John Hunter wrote:
(At the moment I can't compile the branch--I just sent Mike a message
about that off the list, with voluminous output.)
It seems like what is needed is not exactly a merge operation but simply
a renaming of the trunk and the branch. Maybe some doc files need to be
merged, but that is about it. Correct?
Sorry if I used sloppy terminology, all I mean is that Michael's stuff
will become the HEAD of the svn trunk, and the current HEAD of the
trunk will become a branch. No merge will be necessary since Michael
has been merging all changes in the HEAD into his branch on a ongoing
basis. I don't actually know how one does this move in svn, but I
have faith that Michael does.
I've been using svnmerge.py
Essentially, it eliminates the need to remember the last points at which one branch was merged into another (which IMHO is the awful thing about svn's built-in merge). I understand this functionality will be brought into SVN proper in 1.5.
It also has a facility to merge the branch back into the trunk once we're ready. (Whether it's technically a merge or a copy, I don't really know -- that's where the line gets blurry. The point is, it should be straightforward.)
All this brings to mind the discussion taking place over the last week
on the numpy list regarding switching from svn to bzr or hg.
(I have been using hg locally for a couple years, and I like it.) The
motivation is the greater ease of branching and merging with distributed
VCS systems in comparison to SVN. In the numpy list discussion, it
sounds like all participants except Travis favor making the switch.

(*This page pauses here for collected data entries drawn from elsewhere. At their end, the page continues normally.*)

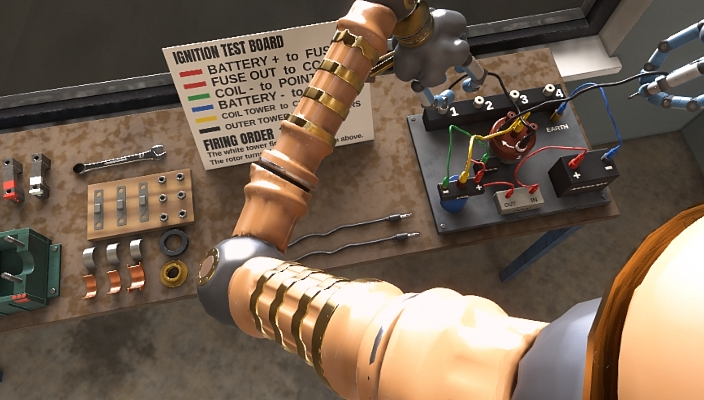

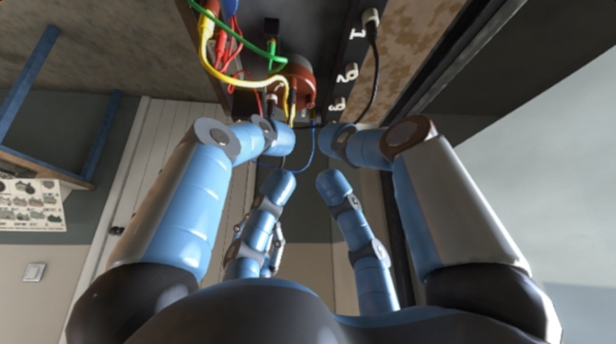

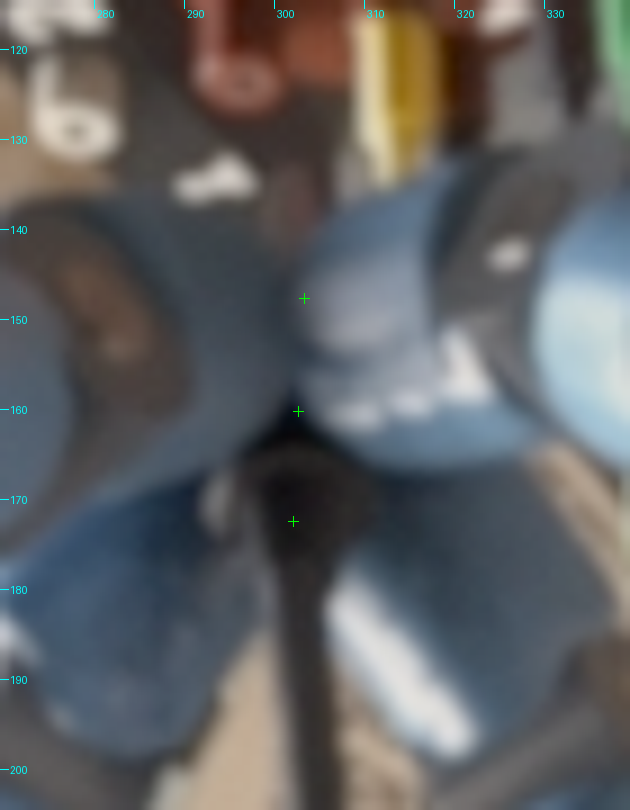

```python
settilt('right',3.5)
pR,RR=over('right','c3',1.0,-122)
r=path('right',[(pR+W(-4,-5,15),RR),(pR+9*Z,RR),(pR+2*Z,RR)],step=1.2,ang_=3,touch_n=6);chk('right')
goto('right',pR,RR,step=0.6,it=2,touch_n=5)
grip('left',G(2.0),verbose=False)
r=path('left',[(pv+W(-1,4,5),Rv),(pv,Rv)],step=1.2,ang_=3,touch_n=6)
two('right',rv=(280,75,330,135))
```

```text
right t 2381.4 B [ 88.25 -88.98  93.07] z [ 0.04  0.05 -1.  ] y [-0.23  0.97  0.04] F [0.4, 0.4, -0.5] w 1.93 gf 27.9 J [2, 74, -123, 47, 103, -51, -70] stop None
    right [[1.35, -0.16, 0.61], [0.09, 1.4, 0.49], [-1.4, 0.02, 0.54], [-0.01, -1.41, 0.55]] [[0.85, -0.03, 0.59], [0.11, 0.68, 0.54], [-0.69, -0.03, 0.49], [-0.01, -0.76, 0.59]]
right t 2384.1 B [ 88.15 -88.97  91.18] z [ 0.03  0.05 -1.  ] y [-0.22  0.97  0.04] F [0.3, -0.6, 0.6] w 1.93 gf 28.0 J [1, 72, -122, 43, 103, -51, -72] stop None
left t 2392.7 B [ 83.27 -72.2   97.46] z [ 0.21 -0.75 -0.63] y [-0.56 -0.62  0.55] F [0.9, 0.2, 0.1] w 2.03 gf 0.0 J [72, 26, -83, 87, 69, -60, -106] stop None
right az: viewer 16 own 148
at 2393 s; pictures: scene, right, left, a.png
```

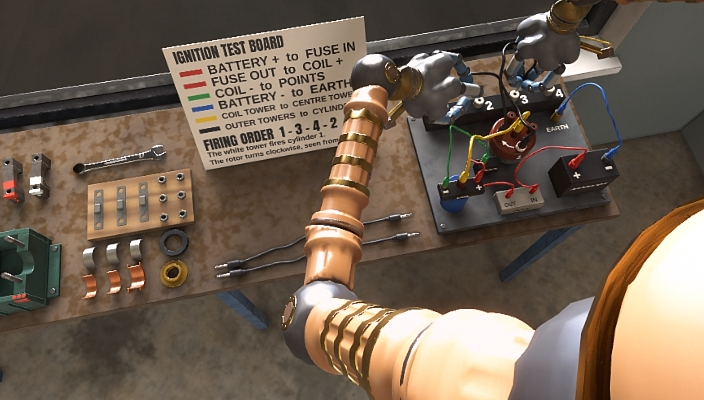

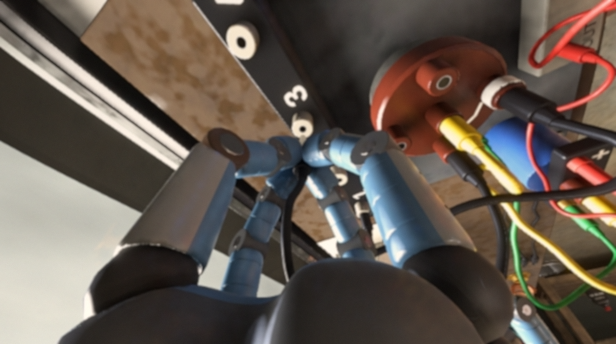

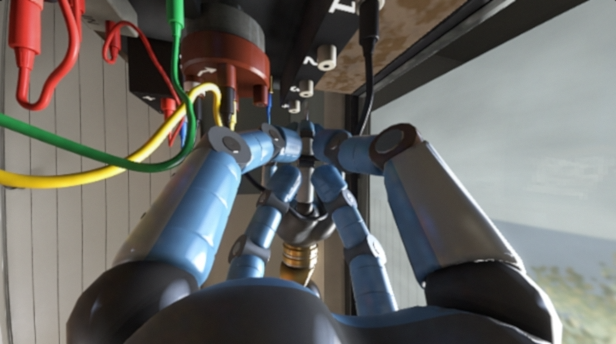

I'm personally -1 on this. I prefer to keep things as simple as
possible and do not see the need for a lot of branching, though there
is clearly a need for some. svn is the standard version control
system and has the best install base (now on OS X and all linux
systems), making it easiest for users to get checkouts. If numpy,
ipython and scipy all decide to move, I would probably be inclined to
go along with it for consistency between these packages, but I
wouldn't be leading the charge. I have never felt the need for a
distributed version control system, personally, though some swear by
it. It is probably because mpl has always just had a trunk with no
branches, and I'd like to stick to that as much as possible,
Michael, how onerous was it for you to do the merges using svn -- this
seems to be the most significant problem with svn in my reading of
David Cournapeau seems to have had some non-specific bad experiences with svnmerge.py. I agree, it does force you to be explicit (i.e. set up the branch correctly from the start), unlike a DVCS where it is built-in. But I've had absolutely no problems with it (maybe I'm just lucky).

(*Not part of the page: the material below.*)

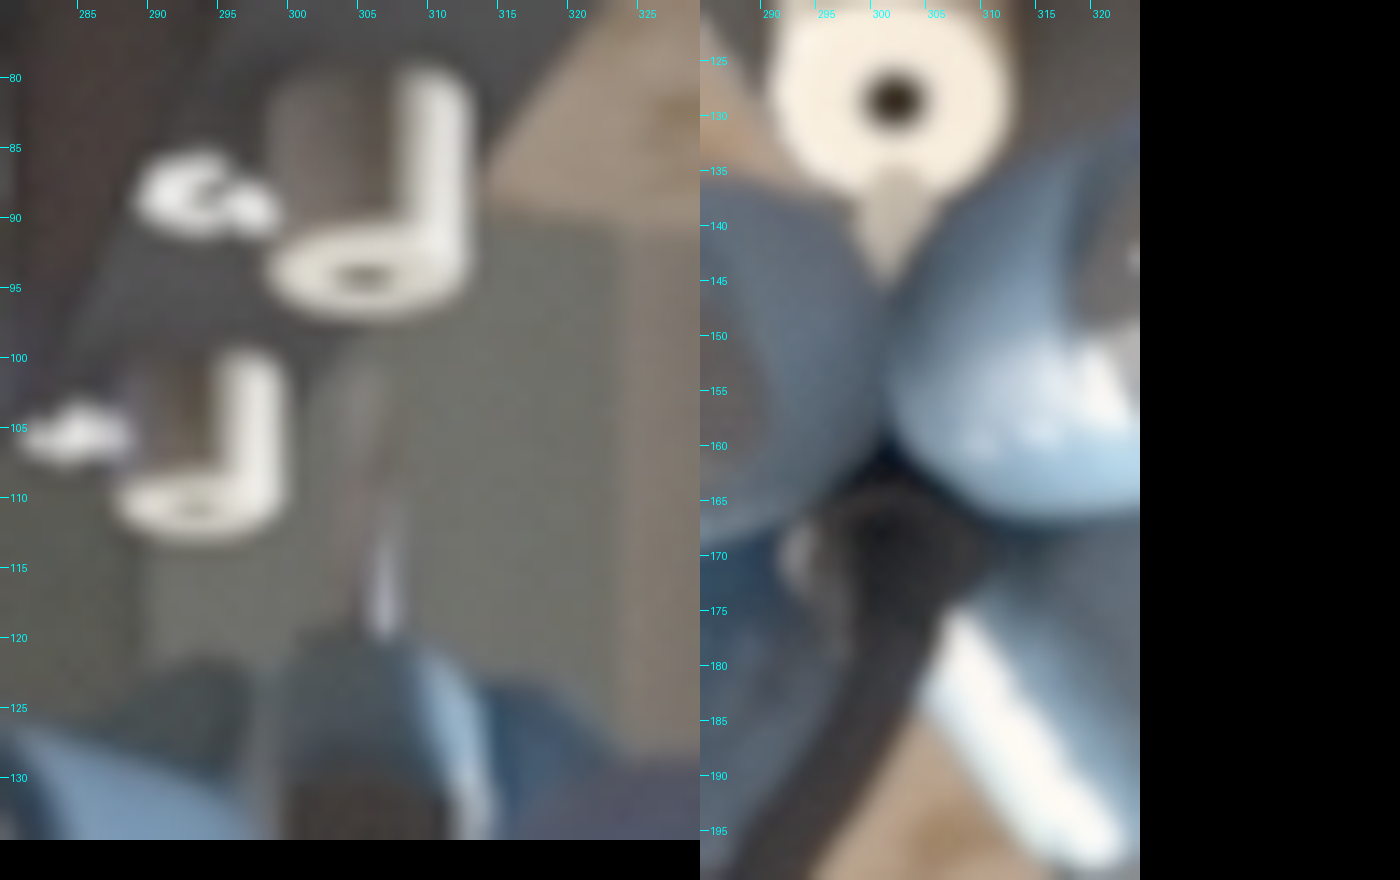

I had hesitated to add to the discussion, since so much has been said already over on numpy. However, besides the merge-tracking (that svnmerge adequately meets for me) I see one other important advantage to DVCS: It's easier to create local and non-official branches (meaning created by developers without write access to the "official" repository), and track changes that aren't really ready to be shared. I worked at a place (that shall remain nameless), that used a centralized VCS, but the culture (as mandated by management) was to commit to the trunk only very rarely, usually right before an alpha or beta cycle. This meant that it was a) hard to keep track of what others were doing, b) there was a high likelihood of conflicts with others (not just at the source code level, but the logical level), c) all the ad-hoc testing that developers do as they write code had to be completely redone after this "merge" and long after the developers had forgotten about what they had written. I'm a strong believer in "continuous integration" of code. It seems to me that at its worst, a DVCS lightly discourages continuous integration because it makes it so easy to go off on tangents, and tangents aren't necessarily always a good thing if the end result is intended to be truly "one product". Tangents are necessary, yes, but their number needs to be somehow limited. This is all a matter of process, of course, and neither approach to version control really prevents any particular process -- I'd just like to make the argument that the "lots of little branches" process that DVCS make so easy, is not necessarily always appropriate.
Lastly, it seems to me that there are upteen ways to emulate a DVCS on top of a core repository that is still running on SVN. For instance, I used SVK (a DVCS specifically designed to be used in conjunction with SVN) in the above situation to maintain my sanity and keep my own local revision history. It also helps with laptop situations. Nothing is stopping anyone from doing that today, and we don't even need to know about it. I'll admit it's not really the same thing (there's would be no single way for someone else to get at my local changes), but it meets a lot of the needs with no organizational impact on others.
All this is to say, I'm sort of -0 on this -- I see as many plusses and negatives, I guess.